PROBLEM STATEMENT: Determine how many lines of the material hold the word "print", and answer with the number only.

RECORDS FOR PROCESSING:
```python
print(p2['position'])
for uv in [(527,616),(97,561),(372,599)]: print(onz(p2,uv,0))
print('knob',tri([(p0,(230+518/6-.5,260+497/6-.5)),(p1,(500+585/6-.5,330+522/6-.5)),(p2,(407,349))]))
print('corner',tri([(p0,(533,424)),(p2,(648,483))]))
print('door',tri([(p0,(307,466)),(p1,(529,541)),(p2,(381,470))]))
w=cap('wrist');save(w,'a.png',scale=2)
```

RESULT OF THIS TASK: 5